There are few hurdles in today’s society greater than energy production. And when it comes to energy production there is one possible solution that could solve energy problems almost immediately that most people are aware of , nuclear power. But with this great potential also comes many problems including cost, waste management, and potential dangers from radioactivity. But perhaps it is not the process of nuclear power that is the problem, but rather the fuel used in the process.

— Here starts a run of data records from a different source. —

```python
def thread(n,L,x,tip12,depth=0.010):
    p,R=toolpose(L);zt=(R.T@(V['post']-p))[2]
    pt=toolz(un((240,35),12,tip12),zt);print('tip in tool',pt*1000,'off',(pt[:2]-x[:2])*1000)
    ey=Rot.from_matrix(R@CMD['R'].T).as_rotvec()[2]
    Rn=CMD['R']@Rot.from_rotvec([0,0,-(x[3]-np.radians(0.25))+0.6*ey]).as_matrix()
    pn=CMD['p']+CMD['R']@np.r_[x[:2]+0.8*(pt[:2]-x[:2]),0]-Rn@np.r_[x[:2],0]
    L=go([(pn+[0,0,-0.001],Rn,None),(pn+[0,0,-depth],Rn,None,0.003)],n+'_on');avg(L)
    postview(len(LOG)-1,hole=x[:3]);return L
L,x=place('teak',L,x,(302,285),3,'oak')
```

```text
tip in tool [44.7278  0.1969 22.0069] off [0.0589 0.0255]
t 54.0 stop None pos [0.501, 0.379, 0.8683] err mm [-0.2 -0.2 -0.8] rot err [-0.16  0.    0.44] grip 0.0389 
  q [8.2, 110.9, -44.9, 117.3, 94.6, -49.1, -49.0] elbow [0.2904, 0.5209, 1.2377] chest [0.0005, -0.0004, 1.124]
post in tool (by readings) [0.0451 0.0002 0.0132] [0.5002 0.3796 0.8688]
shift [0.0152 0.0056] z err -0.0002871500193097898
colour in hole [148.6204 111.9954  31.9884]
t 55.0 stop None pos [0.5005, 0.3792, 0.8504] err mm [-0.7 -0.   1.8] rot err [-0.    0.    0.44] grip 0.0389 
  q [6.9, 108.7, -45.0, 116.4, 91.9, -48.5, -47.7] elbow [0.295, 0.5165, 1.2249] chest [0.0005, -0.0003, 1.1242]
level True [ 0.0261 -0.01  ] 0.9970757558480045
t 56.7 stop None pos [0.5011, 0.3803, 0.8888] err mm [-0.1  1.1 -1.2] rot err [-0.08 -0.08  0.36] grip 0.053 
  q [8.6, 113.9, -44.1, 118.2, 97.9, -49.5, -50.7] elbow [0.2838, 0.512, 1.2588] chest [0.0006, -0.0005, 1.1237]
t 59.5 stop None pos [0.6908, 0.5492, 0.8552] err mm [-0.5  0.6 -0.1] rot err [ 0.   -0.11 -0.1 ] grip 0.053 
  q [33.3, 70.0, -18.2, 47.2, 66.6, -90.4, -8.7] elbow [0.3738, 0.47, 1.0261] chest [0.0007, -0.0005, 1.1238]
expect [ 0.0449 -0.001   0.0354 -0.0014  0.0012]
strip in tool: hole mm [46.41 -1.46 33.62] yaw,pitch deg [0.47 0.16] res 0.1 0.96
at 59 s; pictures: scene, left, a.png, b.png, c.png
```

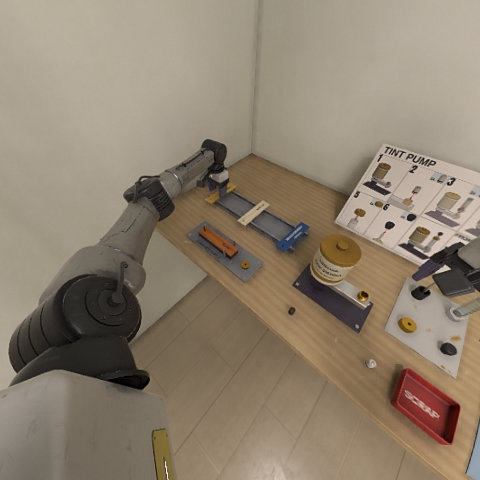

Most power production methods work by converting matter into thermal energy. Everything from conventional gas and coal energy to even solar and in its own way wind energy runs off of heat either from matter or from the sun directly or indirectly. This heat is then converted into kinetic energy either through photovoltaic cells or a turbine that spins. Even hydroelectric energy is largely generated from heat as the sun evaporates water which then rains down uphill and streams down into rivers utilizing gravity to bring it down to the ground levels. Nuclear fission works in very much the same way, utilizing heated uranium which then in turn is pumped through water tanks in pipes in order to both cool the uranium and heat the water to a boiling point where it can become steam. The steam then becomes pressurized and vents through turbines which then spin magnets and create electricity. The massive cooling towers seen at nuclear power plants are there to cool water and release safe water vapor into the air. But there are several downsides to using nuclear power as the process is still a fairly primitive and dangerous one. In the end having pressurized water, radioactive material, and a constant need for maintenance 24 hours a day makes the concept of having a nuclear power plant in town seem more like a proverbial Sword of Damoclese than a gift from Mount Olympus. Additionally, there is deadly radioactive waste that has the potential to seep into groundwater and the high cost of maintenance for nuclear power plants.

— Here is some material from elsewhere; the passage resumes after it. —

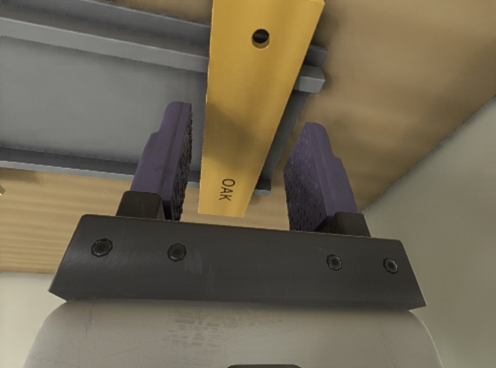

Helium 3 is the answer to these problems, according to Gerald Kulcinski and several other scientists who have proposed the mining of the deposits present throughout the Lunar surface. Helium 3, unlike Uranium 235 could pass the barrier between matter and energy without the need to convert into heat first. Imagine no water to litter with radioactive materials, no waste left over to dump in ever growing landfills, and no potential threat of a meltdown that could result in thousands of deaths. Such potential for energy would need to create far larger power plants that could operate at peak efficiency for longer with fewer moving parts and more efficiently than even the best nuclear fission plants we have on Earth.
But would a mission to Mars be able to process and return enough Helium 3 to make it a viable energy alternative? Missions to Mars would need to carry enough fuel to reach the Lunar surface, but could use rocket propellants such as hydrogen (found in water which does exist on the Lunar surface in significant quantities) and allow the weight requirements to the moon itself to be far lower than if the Moon did not have water. Helium 3, if processed and separated on the moon itself could be far more efficiently then carted to Earth and used in nuclear power plants. If nuclear fusion is ever achieved, not only will there be extensive expeditions to the moon to acquire helium 3 to power the planet, but future expeditions could even begin mining of gas giants such as Saturn which has a virtually inexhaustible supply.